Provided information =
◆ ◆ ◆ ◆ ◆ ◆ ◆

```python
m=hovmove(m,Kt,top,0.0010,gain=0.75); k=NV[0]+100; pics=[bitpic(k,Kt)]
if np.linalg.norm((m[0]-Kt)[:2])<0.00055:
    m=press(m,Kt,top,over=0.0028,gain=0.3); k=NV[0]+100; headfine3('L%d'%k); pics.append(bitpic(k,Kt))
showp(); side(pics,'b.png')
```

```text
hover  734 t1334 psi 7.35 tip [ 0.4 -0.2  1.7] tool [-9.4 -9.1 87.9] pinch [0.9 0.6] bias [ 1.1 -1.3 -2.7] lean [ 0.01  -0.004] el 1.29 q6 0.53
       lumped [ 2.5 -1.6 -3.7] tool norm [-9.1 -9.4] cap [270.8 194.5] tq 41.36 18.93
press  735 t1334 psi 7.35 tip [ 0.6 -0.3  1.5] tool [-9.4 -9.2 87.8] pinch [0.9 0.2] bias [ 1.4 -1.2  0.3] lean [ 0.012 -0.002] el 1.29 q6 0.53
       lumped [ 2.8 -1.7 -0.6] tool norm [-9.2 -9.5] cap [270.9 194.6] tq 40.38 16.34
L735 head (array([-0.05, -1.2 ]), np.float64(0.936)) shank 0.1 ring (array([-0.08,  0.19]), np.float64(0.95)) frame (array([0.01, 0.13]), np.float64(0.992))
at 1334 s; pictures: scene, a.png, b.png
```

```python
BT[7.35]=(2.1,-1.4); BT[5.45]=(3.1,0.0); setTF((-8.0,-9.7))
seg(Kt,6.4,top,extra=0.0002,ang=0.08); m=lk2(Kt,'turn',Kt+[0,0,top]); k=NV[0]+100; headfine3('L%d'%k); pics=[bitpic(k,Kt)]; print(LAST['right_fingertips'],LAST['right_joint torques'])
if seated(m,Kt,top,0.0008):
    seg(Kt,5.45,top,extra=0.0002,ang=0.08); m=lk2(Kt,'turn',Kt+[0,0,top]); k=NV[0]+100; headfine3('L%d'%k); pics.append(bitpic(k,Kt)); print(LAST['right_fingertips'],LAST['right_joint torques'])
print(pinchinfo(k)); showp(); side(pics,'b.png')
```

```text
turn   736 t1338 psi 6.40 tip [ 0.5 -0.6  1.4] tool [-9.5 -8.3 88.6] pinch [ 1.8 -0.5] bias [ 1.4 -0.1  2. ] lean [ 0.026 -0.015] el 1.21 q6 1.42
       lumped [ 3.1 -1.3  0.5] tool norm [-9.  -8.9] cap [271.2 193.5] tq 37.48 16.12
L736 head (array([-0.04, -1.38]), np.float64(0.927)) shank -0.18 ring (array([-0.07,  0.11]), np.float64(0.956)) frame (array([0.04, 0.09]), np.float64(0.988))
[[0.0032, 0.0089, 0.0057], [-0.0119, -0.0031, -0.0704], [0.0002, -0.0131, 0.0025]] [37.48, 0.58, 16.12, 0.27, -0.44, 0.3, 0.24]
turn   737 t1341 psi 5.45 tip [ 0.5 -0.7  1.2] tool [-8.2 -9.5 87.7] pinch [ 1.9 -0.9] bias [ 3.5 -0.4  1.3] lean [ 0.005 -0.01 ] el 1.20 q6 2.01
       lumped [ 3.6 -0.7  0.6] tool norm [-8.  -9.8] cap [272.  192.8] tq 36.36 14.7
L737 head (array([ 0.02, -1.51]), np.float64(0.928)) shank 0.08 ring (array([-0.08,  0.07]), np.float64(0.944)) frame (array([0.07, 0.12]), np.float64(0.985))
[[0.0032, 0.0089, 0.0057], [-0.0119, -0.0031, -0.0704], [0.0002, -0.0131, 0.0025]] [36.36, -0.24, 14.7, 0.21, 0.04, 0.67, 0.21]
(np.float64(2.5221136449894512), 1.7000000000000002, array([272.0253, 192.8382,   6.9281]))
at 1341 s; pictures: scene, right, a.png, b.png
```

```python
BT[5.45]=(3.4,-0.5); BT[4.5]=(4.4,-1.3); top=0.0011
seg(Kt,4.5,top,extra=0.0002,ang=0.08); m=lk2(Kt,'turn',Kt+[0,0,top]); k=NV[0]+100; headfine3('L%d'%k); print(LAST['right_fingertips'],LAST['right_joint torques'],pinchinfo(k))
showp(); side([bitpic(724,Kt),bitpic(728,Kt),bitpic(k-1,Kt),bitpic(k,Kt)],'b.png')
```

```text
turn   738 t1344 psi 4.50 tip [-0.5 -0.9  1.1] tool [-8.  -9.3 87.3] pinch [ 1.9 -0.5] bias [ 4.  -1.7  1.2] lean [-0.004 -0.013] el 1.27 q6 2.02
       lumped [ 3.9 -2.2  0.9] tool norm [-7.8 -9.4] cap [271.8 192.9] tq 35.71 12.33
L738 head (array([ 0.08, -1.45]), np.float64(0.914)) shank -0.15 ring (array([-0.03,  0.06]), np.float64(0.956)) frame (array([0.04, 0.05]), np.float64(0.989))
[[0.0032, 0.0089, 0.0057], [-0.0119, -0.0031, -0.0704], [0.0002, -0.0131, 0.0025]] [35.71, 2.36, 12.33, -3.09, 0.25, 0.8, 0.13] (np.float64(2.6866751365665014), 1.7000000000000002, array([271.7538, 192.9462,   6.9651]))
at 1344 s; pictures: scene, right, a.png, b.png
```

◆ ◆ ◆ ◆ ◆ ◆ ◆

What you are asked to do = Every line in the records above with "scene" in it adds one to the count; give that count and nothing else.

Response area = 3